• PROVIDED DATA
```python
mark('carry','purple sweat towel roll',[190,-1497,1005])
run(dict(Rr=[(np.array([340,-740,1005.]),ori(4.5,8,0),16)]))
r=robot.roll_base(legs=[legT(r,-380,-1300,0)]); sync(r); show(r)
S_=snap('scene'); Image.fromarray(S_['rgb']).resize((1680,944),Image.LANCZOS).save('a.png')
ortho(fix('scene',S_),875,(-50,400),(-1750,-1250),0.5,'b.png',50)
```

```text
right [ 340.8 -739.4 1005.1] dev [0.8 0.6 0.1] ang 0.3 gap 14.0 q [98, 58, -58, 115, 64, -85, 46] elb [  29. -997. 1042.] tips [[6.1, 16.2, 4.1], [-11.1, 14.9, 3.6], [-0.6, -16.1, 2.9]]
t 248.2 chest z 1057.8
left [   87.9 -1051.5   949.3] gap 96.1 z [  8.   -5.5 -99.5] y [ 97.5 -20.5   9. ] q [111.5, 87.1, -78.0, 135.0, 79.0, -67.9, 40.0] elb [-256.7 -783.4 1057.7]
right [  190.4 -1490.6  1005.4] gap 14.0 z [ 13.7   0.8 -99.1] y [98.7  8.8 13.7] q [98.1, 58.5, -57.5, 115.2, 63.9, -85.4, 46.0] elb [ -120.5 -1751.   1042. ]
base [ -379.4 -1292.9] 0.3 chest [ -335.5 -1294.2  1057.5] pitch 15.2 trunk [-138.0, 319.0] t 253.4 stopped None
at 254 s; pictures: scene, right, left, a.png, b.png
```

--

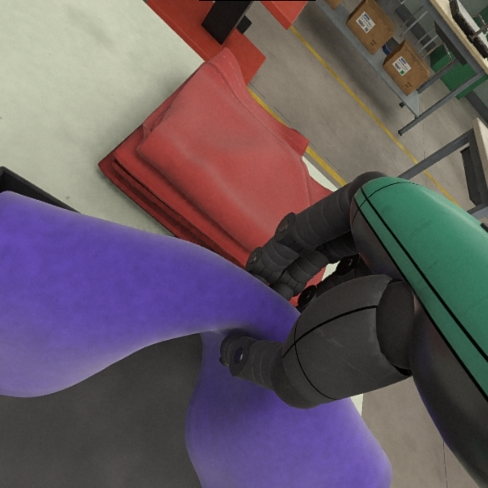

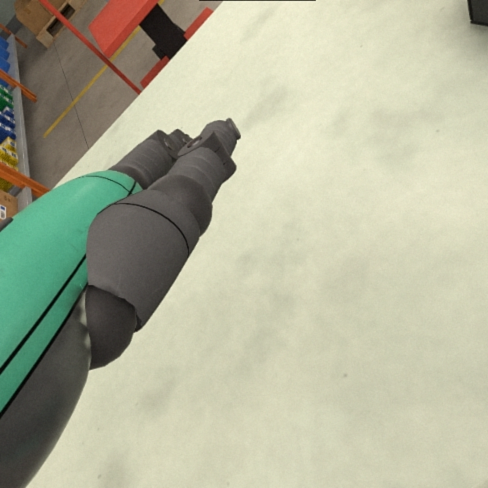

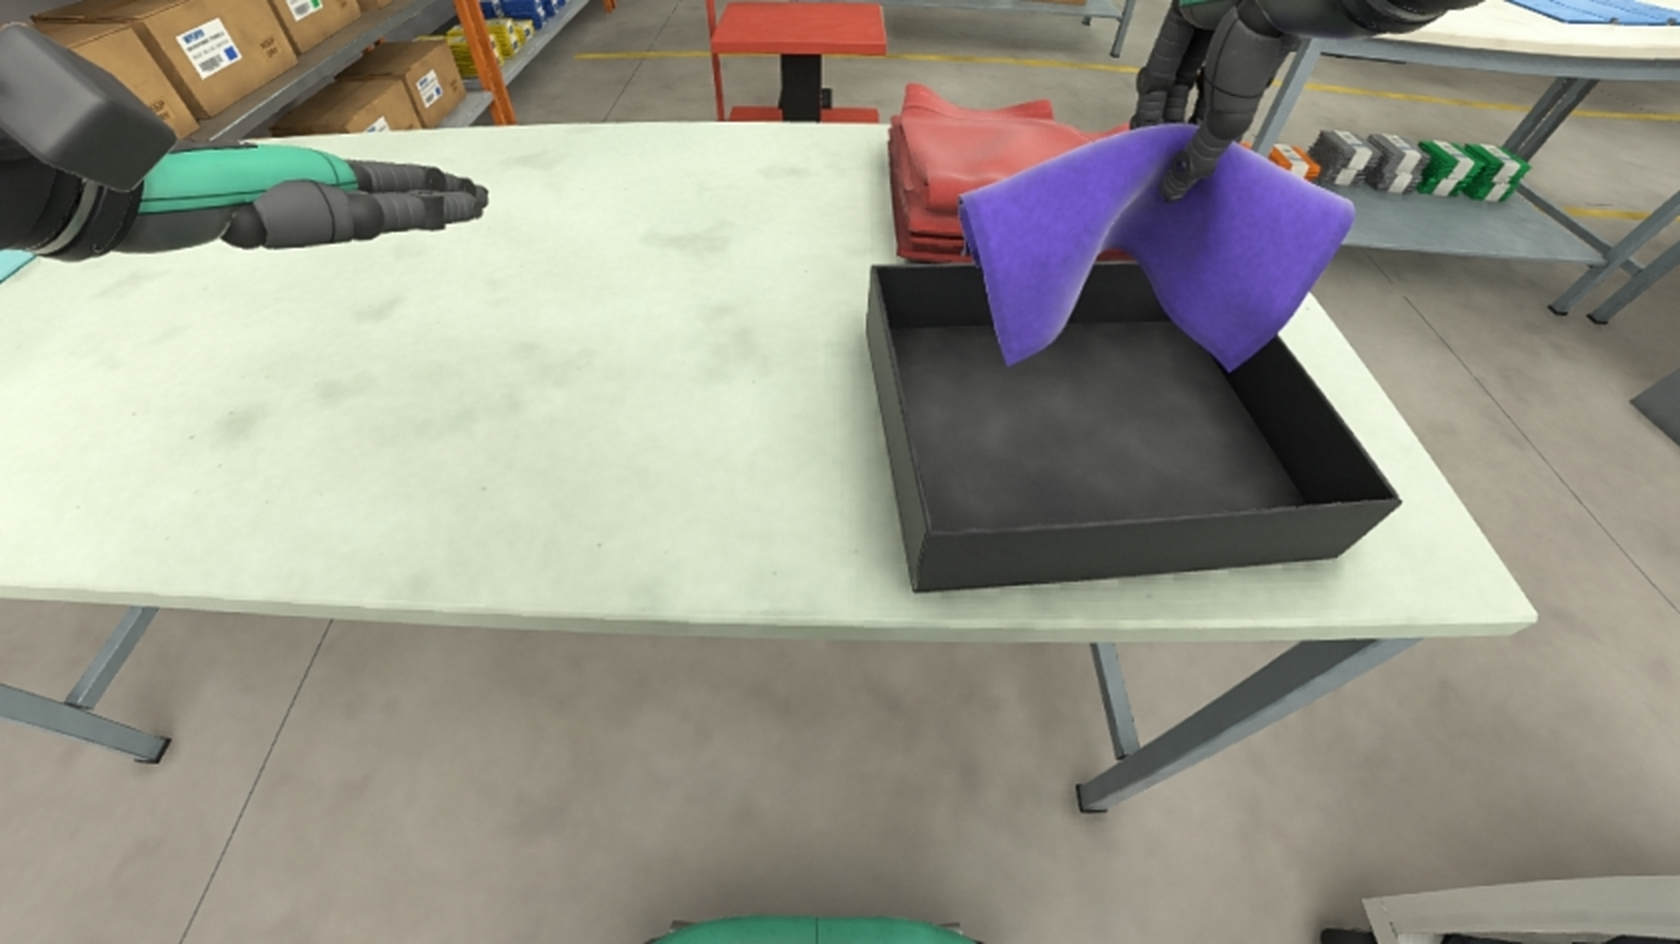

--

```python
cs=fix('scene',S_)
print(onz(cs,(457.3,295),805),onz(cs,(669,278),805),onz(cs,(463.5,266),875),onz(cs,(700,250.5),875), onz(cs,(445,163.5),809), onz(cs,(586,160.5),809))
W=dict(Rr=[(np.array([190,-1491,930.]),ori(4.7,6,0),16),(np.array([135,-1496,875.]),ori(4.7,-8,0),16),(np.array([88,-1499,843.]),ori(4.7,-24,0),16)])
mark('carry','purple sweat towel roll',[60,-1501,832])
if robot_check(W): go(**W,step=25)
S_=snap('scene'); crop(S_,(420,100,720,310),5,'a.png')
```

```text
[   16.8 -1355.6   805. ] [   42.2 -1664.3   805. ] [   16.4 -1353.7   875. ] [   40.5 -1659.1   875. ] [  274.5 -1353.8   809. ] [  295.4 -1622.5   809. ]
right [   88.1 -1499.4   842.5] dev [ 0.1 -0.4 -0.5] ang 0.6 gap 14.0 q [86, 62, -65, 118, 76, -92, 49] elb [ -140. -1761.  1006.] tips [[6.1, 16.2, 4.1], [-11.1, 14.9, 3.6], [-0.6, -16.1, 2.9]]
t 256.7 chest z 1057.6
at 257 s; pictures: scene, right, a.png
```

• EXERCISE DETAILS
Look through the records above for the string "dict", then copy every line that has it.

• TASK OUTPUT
run(dict(Rr=[(np.array([340,-740,1005.]),ori(4.5,8,0),16)]))
W=dict(Rr=[(np.array([190,-1491,930.]),ori(4.7,6,0),16),(np.array([135,-1496,875.]),ori(4.7,-8,0),16),(np.array([88,-1499,843.]),ori(4.7,-24,0),16)])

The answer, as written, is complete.